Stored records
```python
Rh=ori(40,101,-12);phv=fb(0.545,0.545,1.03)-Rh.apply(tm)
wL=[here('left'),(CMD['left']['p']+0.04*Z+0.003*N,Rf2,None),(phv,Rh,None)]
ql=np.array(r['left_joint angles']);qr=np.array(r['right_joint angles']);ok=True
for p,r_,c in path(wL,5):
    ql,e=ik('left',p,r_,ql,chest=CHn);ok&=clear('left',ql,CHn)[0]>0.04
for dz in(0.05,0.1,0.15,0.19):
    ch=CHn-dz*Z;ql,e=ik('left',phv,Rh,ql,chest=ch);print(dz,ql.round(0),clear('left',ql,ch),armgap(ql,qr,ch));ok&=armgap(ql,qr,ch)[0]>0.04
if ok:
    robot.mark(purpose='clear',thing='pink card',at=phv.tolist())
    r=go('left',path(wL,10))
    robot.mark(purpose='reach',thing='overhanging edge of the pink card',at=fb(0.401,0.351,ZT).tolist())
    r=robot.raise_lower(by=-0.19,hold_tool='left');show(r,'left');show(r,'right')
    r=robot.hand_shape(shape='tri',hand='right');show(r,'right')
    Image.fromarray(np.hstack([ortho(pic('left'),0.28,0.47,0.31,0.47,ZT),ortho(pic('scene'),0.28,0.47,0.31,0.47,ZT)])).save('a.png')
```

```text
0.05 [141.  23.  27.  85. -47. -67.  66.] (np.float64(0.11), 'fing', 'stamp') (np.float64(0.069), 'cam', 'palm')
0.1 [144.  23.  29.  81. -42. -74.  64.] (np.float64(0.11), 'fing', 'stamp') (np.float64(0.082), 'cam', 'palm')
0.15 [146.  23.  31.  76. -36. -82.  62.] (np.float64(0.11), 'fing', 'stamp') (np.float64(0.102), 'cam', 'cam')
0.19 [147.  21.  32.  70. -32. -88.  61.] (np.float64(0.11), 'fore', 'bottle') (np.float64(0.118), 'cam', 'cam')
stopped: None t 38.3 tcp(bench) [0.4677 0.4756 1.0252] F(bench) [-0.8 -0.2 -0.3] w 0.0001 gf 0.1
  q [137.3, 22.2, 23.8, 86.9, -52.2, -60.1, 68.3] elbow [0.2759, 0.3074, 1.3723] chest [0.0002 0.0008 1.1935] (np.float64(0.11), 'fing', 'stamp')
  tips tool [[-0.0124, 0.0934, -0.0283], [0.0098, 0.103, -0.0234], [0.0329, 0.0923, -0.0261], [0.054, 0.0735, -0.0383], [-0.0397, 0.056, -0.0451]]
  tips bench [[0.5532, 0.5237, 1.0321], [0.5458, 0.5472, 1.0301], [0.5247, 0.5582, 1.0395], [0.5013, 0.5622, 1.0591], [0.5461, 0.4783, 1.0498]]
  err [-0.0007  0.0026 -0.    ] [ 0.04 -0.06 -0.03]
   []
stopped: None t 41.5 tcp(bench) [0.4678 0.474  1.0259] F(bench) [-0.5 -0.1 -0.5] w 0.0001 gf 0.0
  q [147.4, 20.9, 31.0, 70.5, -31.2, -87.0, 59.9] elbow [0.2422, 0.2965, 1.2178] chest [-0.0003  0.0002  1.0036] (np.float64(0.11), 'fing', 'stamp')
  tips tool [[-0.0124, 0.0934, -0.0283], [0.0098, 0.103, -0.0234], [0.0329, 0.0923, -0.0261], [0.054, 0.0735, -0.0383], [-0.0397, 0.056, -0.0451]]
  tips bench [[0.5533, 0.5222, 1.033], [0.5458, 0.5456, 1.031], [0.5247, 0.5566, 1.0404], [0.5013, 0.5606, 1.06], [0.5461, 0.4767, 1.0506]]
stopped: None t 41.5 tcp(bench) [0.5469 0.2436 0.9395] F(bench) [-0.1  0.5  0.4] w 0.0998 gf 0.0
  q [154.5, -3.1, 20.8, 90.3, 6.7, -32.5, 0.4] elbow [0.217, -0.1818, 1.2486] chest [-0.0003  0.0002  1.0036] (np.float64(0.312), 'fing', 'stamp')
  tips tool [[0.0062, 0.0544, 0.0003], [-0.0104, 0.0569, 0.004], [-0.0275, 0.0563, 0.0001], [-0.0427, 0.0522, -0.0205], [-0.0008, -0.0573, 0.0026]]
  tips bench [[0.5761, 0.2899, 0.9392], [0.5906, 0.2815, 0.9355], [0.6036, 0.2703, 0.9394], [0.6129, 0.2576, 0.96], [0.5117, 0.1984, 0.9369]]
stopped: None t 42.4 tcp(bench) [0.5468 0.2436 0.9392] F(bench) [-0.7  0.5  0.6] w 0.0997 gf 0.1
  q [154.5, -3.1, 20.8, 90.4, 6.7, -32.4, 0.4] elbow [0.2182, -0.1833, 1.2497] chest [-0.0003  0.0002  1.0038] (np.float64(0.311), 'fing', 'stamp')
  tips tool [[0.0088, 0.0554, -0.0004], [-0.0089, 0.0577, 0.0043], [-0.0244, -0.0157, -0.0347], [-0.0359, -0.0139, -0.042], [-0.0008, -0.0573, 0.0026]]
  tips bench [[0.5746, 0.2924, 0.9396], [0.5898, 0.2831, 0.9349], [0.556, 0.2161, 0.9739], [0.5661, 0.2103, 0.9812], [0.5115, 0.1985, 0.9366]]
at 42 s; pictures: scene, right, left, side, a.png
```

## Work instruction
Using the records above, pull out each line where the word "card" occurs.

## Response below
    robot.mark(purpose='clear',thing='pink card',at=phv.tolist())
    robot.mark(purpose='reach',thing='overhanging edge of the pink card',at=fb(0.401,0.351,ZT).tolist())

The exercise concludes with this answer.